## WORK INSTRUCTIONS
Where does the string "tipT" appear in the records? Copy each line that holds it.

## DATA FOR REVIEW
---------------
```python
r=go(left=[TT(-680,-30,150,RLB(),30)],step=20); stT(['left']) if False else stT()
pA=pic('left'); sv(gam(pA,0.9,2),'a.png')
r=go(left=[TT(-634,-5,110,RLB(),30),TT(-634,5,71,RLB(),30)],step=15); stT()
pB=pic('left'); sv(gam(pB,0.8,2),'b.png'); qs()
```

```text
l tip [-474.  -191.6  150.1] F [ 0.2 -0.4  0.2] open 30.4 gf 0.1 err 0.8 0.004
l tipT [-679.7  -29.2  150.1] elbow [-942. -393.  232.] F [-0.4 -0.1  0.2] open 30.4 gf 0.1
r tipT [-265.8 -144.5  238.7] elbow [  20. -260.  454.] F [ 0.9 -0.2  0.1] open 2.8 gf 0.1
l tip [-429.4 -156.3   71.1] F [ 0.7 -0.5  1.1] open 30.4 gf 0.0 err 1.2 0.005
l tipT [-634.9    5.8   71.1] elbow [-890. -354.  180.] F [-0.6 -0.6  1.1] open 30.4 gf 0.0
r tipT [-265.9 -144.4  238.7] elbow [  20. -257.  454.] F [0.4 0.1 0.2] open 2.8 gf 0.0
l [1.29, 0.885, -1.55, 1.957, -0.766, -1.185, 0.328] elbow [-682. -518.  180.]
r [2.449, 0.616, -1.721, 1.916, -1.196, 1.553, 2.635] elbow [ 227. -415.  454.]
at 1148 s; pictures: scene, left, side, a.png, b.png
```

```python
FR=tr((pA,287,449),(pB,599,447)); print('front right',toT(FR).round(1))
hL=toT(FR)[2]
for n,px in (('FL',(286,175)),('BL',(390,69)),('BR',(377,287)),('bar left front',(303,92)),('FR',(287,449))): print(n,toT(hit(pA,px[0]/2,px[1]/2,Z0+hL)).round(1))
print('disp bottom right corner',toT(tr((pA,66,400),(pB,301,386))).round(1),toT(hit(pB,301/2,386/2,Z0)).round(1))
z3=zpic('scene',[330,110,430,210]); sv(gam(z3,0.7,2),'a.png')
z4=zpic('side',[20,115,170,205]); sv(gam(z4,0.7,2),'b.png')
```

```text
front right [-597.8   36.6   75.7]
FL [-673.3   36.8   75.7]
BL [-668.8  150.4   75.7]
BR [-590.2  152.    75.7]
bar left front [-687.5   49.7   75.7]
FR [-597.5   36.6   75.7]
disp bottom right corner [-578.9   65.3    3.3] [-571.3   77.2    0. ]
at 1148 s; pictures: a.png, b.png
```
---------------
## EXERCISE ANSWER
l tipT [-679.7  -29.2  150.1] elbow [-942. -393.  232.] F [-0.4 -0.1  0.2] open 30.4 gf 0.1
r tipT [-265.8 -144.5  238.7] elbow [  20. -260.  454.] F [ 0.9 -0.2  0.1] open 2.8 gf 0.1
l tipT [-634.9    5.8   71.1] elbow [-890. -354.  180.] F [-0.6 -0.6  1.1] open 30.4 gf 0.0
r tipT [-265.9 -144.4  238.7] elbow [  20. -257.  454.] F [0.4 0.1 0.2] open 2.8 gf 0.0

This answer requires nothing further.